Wednesday, February 08, 2006

Saying Goodbye...

to my old trusty cellphone was not as easy as I thought it would be... Yep, I already got the Pink Moto Razr V3 that I wanted... and it's giving me mixed emotions.

Don't get me wrong, I am thrilled with my new phone, quite happy that I finally got something out of my own pocket. However, I can't help but go emotional about leaving my T610. Once I change the SIM card on that phone, all data will be deleted almost like it has been reset (that's the major flaw of the T610). But even if all the data gets lost, it's sentimental value will never decrease. I will definitely won't put it up for sale... even for a thousand... no, make that a million dollars (hehehe. like someone's going to pay THAT much for a worn out phone!).

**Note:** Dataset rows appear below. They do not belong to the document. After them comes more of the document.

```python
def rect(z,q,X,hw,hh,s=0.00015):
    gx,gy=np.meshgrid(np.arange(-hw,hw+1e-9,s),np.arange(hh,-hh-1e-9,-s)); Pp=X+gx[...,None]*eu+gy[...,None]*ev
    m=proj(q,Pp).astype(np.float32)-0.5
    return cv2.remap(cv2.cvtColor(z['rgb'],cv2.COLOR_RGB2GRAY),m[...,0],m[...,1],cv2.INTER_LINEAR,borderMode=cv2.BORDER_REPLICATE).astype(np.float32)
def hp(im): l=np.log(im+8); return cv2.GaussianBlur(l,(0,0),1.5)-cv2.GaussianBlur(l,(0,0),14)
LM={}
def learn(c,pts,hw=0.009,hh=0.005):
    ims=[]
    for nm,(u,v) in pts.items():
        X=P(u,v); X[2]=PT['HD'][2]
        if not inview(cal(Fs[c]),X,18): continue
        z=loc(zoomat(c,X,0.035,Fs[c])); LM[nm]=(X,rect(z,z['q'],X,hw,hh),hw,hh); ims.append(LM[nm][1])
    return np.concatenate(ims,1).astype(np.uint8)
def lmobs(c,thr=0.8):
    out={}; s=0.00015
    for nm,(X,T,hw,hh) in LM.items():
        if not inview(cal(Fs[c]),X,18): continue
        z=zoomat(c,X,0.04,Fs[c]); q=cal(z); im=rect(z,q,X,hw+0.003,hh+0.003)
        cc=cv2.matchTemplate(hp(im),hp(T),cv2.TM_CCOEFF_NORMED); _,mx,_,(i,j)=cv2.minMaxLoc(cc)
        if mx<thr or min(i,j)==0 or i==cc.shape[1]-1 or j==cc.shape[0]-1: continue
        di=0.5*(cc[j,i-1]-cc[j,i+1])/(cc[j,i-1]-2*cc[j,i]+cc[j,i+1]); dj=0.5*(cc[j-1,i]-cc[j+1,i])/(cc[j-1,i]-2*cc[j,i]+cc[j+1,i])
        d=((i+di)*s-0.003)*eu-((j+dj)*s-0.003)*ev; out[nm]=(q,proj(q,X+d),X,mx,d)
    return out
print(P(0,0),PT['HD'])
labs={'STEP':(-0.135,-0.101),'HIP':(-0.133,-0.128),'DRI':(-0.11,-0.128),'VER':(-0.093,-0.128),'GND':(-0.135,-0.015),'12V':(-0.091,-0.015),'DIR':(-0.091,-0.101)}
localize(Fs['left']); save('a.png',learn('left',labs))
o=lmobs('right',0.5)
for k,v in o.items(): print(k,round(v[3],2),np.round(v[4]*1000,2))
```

I've had that phone for more than two years I think... and I can say it has seen better days. It witnessed everything I went through for the last two years or so. And in my life, the last two years was the most difficult of all. It became my confidant of some sort. I cannot think of any important event wherein it has not been a part of. I owe my life to this phone. I almost didn't want to leave it. Daniel's last call to me is still listed on its call list... But then my phone seemed to have been corrupted and everytime I try to access some of his MMS messages, the phone will restart (Good thing I had a habit of sending them to my email soon as I receive 'em). It randomly deletes my whole inbox as well. So one by one, little by little, it's showing me signs of retirement. It's giving me more reasons to get a new phone... and that's what I did.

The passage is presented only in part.